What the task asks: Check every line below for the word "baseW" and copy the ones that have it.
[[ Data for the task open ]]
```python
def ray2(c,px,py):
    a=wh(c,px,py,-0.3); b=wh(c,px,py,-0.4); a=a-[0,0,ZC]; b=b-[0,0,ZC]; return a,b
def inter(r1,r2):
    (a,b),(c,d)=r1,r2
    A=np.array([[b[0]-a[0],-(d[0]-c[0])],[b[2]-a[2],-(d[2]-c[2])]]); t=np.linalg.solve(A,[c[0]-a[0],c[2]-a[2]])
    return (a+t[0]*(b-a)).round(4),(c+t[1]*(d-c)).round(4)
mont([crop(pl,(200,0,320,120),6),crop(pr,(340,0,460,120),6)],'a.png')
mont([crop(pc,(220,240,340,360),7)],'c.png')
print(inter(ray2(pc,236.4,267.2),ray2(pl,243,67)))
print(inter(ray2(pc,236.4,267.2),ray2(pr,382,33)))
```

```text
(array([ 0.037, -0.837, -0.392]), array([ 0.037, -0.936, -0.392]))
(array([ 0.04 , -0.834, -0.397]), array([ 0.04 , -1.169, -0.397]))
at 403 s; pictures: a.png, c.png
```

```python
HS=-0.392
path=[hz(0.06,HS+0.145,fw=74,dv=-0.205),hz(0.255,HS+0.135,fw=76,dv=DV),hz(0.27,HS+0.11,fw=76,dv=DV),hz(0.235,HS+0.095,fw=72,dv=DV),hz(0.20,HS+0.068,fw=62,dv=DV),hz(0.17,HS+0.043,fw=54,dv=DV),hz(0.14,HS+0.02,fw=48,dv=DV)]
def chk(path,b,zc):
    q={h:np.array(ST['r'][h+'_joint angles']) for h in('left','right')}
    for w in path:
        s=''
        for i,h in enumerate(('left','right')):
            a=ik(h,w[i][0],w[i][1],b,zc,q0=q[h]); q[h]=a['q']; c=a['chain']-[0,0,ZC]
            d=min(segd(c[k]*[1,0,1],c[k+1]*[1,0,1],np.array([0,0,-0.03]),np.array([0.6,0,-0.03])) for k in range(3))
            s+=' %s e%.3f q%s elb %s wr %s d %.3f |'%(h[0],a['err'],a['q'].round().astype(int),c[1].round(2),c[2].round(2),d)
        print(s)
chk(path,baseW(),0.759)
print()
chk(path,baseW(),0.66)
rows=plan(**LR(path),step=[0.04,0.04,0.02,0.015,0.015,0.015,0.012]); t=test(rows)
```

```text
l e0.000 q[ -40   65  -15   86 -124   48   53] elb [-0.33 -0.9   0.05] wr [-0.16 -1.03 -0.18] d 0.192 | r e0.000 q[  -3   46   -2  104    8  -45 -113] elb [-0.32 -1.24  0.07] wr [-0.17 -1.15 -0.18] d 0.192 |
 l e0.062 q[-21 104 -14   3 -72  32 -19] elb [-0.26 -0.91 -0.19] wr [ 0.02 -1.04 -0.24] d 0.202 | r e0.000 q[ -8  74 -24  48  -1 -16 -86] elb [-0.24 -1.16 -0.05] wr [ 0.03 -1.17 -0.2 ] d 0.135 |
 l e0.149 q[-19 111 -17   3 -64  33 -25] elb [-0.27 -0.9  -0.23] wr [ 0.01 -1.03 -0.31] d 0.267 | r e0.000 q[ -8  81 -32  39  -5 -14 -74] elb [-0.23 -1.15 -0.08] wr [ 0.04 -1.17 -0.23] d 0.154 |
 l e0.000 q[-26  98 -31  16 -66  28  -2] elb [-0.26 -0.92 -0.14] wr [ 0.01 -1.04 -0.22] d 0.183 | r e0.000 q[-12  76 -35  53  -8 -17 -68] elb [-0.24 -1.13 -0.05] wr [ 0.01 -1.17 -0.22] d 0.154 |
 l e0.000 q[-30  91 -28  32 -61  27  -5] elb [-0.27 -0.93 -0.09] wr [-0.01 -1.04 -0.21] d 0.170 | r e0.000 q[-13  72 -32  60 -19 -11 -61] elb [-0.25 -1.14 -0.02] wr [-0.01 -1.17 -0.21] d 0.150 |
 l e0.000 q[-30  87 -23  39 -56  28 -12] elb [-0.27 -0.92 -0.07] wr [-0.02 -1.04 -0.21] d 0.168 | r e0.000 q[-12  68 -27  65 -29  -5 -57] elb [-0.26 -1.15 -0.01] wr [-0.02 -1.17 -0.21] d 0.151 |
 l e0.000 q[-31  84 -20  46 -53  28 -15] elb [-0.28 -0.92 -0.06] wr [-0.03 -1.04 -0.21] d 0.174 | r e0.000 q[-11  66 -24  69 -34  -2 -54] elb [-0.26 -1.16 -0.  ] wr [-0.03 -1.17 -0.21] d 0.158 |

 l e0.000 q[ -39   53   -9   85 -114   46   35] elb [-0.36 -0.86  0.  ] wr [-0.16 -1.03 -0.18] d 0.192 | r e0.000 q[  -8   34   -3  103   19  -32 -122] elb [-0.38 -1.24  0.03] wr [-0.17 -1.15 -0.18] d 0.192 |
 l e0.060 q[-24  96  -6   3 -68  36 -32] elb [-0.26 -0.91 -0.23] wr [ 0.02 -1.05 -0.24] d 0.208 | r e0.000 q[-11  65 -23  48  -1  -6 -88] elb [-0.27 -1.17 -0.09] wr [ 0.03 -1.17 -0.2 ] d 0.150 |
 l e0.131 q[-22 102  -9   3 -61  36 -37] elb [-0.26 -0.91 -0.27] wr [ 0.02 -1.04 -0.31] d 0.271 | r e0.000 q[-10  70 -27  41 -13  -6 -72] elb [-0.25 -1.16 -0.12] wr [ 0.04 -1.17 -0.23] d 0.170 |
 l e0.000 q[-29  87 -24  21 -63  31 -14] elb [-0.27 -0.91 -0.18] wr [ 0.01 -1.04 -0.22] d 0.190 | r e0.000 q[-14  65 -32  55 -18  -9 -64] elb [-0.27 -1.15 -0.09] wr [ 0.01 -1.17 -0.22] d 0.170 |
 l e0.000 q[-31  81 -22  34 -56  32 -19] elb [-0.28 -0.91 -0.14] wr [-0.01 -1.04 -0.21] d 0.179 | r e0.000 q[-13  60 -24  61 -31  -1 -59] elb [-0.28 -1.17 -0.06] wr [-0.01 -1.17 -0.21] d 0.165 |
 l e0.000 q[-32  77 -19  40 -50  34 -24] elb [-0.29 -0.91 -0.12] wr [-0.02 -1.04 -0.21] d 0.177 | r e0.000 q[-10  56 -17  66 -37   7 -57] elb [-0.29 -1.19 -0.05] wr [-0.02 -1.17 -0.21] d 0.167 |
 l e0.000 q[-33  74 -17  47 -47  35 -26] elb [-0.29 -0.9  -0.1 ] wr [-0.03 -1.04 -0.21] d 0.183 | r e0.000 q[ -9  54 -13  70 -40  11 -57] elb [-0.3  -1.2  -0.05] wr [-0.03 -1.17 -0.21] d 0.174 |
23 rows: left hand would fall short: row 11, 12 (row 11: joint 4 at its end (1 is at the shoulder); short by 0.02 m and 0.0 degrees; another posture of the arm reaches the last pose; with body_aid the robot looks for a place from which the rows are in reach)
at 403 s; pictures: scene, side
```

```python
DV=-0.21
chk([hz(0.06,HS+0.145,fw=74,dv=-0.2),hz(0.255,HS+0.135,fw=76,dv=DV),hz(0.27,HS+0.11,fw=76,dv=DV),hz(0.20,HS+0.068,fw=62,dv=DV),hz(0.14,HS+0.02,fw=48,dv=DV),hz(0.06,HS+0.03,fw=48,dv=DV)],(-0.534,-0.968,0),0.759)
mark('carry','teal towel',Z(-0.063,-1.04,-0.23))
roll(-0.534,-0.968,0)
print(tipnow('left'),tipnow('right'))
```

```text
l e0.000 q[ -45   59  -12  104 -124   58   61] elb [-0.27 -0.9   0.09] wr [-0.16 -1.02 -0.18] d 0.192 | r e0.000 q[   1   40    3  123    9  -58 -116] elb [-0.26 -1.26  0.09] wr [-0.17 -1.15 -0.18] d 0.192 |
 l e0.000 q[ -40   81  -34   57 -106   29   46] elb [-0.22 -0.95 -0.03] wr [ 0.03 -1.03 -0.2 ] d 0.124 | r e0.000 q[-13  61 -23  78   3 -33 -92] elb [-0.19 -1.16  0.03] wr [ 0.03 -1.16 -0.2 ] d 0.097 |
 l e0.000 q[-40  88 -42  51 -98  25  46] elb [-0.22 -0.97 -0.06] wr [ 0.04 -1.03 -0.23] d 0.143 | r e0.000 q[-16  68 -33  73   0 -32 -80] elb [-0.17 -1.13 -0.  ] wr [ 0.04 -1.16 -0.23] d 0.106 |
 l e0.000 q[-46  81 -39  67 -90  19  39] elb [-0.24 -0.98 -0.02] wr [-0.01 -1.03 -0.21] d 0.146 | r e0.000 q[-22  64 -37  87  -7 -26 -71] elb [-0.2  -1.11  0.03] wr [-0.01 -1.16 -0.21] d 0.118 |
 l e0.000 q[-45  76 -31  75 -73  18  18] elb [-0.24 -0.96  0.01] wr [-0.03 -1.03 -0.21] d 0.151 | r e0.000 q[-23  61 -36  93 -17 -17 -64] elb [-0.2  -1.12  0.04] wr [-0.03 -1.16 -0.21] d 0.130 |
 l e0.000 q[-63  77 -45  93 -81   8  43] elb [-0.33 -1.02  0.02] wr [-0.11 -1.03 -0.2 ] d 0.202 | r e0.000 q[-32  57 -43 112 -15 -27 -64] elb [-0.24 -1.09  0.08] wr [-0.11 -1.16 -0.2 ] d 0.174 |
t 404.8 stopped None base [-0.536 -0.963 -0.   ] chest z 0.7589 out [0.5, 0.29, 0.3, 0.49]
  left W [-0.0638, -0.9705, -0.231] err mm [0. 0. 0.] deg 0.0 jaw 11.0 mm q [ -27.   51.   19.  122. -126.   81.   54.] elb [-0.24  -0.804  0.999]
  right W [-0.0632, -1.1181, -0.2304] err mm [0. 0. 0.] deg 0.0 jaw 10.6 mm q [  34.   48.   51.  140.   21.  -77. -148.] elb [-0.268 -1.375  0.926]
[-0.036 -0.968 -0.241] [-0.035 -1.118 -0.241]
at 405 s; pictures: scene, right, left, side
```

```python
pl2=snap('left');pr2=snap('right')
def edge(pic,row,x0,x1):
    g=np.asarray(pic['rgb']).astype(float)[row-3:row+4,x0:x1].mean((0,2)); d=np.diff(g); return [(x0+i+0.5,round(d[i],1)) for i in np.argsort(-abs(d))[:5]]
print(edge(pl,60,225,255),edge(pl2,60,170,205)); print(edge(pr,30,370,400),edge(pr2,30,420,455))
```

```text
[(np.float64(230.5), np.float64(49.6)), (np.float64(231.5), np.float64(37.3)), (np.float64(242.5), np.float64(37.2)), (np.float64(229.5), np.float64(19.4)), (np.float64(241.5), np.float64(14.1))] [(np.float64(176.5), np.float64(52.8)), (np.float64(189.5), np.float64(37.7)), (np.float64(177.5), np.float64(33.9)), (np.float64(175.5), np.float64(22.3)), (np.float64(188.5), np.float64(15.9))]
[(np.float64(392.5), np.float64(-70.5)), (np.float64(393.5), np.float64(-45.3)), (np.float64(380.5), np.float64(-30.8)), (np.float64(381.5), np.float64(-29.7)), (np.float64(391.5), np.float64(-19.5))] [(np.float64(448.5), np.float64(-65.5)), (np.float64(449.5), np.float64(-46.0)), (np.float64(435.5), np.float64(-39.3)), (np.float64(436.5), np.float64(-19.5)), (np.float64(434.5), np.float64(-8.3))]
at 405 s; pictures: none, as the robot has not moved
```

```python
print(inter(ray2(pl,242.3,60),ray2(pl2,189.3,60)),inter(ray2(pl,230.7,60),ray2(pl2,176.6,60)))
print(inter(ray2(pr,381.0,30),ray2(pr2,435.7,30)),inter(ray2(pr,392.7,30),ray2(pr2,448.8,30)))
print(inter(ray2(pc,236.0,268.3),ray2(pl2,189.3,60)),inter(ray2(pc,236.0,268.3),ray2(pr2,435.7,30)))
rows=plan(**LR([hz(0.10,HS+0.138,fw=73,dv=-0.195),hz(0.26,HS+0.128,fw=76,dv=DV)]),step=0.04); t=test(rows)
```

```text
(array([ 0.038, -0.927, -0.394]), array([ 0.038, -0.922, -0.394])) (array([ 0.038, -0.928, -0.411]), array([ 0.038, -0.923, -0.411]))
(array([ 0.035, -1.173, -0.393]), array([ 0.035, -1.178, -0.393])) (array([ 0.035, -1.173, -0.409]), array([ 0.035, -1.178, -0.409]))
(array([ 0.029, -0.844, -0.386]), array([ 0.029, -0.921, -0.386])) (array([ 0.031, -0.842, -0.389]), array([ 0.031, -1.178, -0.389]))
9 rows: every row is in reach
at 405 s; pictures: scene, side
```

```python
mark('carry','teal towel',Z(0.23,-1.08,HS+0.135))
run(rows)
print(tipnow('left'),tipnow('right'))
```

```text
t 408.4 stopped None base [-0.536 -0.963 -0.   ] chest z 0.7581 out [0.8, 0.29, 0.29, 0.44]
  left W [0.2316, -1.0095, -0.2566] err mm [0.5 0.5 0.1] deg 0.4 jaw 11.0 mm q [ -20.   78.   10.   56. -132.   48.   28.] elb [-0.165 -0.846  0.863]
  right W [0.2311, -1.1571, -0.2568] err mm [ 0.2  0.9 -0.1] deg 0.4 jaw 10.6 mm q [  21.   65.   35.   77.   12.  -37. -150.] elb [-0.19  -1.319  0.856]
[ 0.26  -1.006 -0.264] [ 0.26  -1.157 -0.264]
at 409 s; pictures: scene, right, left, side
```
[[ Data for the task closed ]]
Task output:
chk(path,baseW(),0.759)
chk(path,baseW(),0.66)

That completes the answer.